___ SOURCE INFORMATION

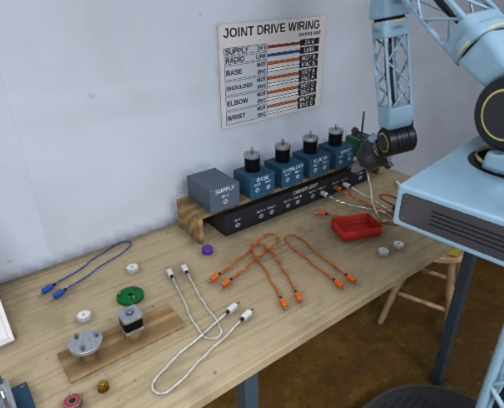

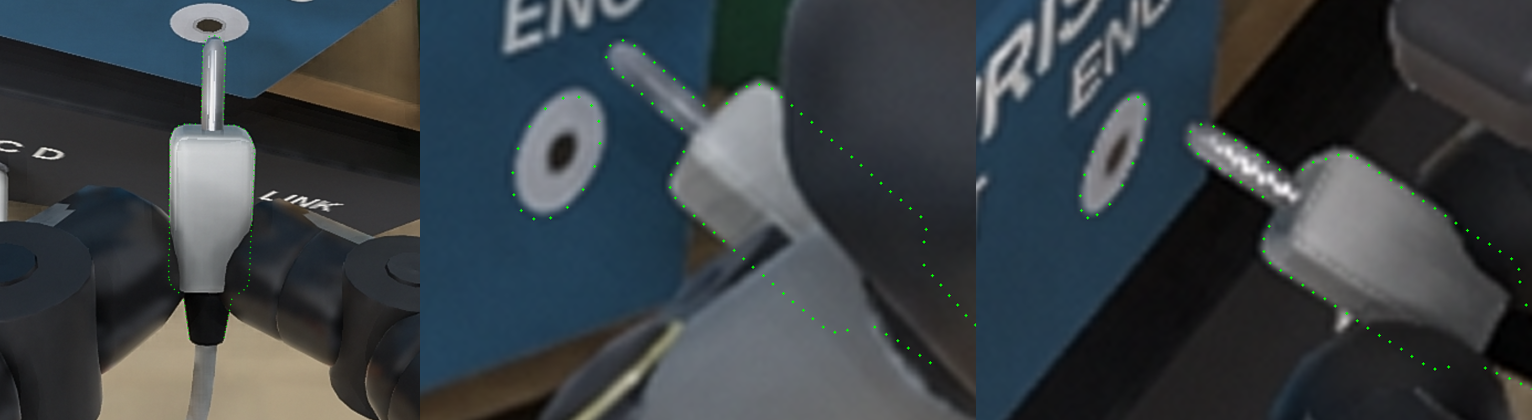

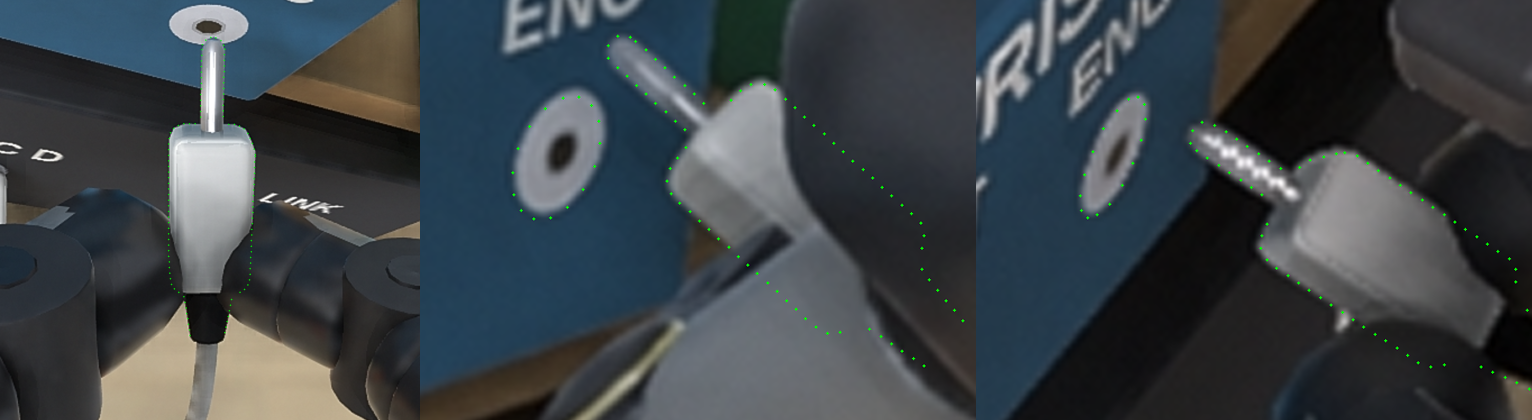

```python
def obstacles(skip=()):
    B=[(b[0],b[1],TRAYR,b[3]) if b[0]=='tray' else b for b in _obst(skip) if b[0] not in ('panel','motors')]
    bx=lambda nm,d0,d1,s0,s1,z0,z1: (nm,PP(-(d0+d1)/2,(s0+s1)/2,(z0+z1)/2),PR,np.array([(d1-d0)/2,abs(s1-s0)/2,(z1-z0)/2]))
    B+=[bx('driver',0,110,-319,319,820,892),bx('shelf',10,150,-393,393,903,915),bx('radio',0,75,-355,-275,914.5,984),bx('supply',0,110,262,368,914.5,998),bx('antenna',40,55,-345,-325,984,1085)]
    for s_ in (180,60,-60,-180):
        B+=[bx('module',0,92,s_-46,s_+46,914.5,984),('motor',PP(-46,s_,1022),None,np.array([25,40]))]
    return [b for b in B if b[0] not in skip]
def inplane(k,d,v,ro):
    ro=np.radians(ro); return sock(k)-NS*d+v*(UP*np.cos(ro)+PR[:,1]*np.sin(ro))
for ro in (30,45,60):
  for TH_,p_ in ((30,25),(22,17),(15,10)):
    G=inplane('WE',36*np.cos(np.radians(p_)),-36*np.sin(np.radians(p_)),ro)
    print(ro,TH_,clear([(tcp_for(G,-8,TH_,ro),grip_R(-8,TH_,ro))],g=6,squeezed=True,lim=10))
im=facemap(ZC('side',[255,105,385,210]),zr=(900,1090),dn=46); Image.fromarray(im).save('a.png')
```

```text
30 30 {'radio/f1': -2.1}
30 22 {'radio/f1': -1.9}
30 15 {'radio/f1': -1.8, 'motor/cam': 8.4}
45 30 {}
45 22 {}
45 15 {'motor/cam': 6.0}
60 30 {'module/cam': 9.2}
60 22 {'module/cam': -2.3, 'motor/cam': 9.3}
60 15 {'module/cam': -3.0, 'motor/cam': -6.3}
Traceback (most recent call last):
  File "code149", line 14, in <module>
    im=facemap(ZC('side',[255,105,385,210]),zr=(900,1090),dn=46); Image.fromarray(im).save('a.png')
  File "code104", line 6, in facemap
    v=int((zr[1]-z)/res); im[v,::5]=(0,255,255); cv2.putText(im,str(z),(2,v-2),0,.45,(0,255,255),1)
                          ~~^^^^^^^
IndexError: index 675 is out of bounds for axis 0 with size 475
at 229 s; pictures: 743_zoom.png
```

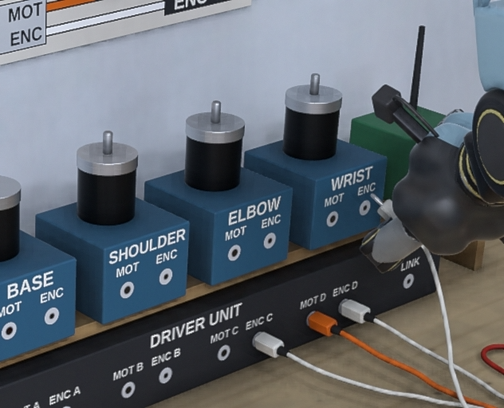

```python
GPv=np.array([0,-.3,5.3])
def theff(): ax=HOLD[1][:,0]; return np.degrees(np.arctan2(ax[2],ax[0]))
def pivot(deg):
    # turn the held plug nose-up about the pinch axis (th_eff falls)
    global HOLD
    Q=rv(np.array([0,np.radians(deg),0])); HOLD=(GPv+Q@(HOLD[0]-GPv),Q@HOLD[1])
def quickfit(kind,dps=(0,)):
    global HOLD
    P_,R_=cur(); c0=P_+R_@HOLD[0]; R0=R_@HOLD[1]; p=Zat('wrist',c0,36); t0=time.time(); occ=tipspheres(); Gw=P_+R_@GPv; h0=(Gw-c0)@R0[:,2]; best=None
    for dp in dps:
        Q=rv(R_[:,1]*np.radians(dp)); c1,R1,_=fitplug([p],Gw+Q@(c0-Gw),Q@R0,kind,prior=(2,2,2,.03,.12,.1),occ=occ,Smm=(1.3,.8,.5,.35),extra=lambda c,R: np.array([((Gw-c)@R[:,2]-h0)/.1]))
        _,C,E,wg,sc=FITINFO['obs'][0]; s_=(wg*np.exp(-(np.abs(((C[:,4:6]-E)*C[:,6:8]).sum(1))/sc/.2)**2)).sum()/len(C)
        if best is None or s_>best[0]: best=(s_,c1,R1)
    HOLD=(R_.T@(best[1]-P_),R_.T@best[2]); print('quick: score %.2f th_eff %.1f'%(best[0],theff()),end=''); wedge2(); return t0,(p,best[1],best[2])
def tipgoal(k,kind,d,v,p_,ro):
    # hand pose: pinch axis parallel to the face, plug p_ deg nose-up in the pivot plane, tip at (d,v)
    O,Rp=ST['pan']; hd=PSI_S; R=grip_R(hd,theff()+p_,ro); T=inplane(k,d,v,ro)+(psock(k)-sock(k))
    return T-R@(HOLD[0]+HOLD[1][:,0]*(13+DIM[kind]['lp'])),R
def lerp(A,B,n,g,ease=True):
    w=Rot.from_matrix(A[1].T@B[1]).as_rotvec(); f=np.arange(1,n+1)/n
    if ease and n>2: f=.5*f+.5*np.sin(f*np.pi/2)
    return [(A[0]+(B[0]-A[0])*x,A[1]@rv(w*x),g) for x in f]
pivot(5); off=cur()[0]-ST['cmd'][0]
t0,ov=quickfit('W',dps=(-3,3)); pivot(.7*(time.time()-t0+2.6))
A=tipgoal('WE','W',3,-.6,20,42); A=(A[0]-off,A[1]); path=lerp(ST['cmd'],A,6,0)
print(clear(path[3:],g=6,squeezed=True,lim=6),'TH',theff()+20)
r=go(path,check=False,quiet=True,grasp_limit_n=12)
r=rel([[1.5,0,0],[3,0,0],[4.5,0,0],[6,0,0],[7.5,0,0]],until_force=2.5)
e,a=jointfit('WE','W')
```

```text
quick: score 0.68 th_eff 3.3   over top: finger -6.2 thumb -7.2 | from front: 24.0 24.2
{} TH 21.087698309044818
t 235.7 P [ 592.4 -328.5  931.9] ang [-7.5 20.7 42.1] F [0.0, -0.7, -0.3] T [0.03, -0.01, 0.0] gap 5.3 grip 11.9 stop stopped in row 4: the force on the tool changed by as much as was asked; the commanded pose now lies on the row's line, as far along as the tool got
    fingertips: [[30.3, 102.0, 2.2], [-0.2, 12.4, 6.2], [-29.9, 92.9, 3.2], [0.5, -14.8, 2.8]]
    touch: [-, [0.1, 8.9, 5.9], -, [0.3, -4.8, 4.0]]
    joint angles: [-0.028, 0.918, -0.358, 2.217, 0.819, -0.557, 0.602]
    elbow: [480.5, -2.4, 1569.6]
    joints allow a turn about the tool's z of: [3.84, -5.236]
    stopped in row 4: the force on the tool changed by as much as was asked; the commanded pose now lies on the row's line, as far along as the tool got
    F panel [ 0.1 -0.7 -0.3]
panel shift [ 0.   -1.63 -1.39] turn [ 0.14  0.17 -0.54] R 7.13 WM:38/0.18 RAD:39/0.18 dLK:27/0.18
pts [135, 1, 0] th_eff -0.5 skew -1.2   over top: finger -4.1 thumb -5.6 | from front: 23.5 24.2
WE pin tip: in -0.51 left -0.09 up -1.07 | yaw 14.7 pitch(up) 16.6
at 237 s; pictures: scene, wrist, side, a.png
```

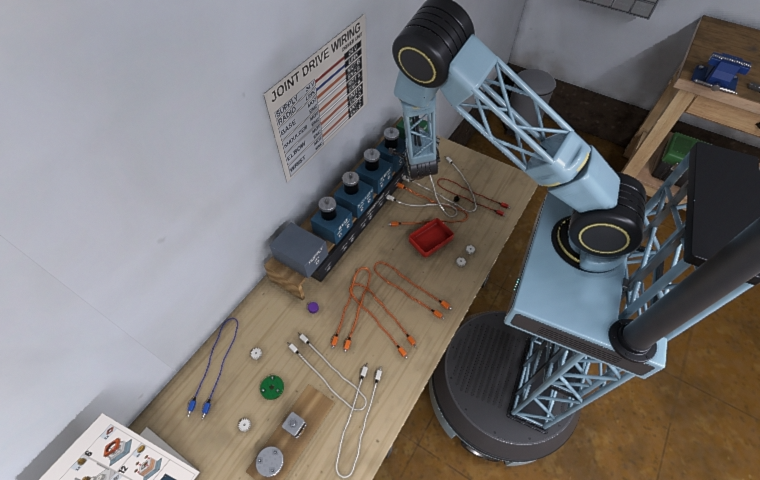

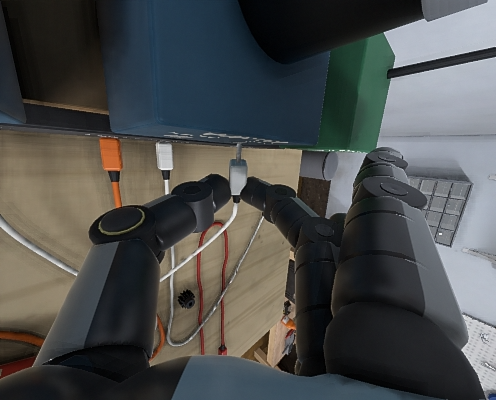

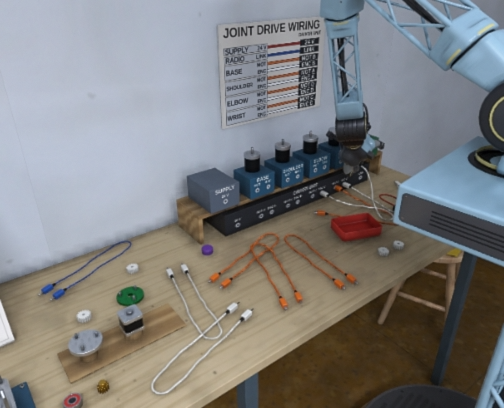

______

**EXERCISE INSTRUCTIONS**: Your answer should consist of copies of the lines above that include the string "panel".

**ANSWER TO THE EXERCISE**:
    B=[(b[0],b[1],TRAYR,b[3]) if b[0]=='tray' else b for b in _obst(skip) if b[0] not in ('panel','motors')]
    F panel [ 0.1 -0.7 -0.3]
panel shift [ 0.   -1.63 -1.39] turn [ 0.14  0.17 -0.54] R 7.13 WM:38/0.18 RAD:39/0.18 dLK:27/0.18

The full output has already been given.